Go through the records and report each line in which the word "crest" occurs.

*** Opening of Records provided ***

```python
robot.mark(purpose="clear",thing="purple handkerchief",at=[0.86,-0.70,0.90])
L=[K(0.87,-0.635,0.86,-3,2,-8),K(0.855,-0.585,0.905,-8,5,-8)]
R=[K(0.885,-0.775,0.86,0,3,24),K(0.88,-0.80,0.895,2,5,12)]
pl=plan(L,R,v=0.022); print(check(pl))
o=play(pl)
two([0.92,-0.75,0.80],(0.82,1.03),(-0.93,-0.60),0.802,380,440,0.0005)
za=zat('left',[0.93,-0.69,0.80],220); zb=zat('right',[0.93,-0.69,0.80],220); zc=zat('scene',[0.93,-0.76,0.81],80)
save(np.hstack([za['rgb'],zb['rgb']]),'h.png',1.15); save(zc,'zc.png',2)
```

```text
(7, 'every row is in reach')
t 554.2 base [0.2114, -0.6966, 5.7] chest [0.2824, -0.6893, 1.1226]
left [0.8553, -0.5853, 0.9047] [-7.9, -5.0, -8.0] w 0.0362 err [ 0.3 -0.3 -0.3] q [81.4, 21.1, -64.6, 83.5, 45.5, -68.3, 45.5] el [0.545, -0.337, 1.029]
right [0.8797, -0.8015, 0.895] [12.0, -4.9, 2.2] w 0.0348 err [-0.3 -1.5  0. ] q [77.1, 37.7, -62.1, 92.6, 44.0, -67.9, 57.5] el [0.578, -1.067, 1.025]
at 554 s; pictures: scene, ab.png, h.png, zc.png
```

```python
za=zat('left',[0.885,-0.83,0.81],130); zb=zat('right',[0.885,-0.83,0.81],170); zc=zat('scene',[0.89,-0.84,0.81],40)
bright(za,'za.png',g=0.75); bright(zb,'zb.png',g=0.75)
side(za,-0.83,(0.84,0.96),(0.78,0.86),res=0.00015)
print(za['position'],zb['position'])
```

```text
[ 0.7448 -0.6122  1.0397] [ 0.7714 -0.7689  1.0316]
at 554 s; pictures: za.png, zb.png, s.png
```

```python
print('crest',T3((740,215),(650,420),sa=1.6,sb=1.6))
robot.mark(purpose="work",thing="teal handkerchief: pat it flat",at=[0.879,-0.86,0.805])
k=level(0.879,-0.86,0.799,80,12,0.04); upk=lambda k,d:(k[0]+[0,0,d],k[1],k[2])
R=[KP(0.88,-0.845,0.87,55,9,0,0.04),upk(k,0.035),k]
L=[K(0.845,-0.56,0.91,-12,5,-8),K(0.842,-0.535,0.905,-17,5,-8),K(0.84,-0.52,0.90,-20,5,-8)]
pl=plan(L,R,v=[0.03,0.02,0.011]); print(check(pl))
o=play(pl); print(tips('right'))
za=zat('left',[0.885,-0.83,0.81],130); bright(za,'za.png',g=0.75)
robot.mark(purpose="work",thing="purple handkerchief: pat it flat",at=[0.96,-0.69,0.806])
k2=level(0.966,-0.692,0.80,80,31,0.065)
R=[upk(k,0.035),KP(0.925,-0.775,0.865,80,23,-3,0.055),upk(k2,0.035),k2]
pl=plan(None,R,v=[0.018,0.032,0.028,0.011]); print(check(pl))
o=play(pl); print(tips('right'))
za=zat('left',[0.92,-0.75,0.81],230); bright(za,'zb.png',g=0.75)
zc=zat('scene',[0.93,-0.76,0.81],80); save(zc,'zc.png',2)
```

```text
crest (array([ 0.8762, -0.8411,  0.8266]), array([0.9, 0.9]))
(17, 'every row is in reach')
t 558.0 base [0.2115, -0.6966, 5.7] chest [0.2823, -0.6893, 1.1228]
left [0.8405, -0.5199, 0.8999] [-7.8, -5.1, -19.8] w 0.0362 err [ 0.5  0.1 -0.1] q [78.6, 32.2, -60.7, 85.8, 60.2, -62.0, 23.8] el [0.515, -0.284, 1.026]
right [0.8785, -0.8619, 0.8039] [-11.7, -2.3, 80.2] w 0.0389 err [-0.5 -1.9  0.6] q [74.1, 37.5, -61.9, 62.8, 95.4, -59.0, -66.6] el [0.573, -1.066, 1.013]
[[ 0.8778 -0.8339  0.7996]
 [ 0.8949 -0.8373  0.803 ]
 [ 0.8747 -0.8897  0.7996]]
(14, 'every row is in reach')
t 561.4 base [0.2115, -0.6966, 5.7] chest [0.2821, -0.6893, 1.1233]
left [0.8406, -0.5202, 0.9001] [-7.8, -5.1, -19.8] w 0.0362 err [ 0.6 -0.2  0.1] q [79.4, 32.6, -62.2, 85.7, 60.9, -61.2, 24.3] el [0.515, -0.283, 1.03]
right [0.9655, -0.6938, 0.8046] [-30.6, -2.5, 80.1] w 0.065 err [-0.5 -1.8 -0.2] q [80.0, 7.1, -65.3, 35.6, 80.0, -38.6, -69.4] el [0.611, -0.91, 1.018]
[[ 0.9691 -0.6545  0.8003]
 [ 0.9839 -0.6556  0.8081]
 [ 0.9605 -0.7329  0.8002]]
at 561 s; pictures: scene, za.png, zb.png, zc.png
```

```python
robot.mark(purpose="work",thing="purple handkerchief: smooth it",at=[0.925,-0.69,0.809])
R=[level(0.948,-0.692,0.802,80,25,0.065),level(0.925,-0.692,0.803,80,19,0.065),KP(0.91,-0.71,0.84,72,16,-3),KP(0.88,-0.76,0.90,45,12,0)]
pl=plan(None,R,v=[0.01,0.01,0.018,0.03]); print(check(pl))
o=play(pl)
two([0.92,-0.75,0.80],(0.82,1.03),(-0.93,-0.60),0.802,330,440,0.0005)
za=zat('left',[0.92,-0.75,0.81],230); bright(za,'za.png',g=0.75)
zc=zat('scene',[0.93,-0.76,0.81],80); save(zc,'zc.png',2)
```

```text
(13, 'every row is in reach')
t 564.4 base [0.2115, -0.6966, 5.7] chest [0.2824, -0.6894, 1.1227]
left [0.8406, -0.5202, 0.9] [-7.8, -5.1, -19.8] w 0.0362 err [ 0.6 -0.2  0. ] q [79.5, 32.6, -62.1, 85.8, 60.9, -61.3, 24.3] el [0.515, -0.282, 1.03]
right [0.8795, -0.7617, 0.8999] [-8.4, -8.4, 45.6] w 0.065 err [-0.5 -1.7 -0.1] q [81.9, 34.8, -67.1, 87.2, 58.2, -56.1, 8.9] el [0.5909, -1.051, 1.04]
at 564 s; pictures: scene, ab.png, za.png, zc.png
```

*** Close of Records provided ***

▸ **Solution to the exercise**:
print('crest',T3((740,215),(650,420),sa=1.6,sb=1.6))
crest (array([ 0.8762, -0.8411,  0.8266]), array([0.9, 0.9]))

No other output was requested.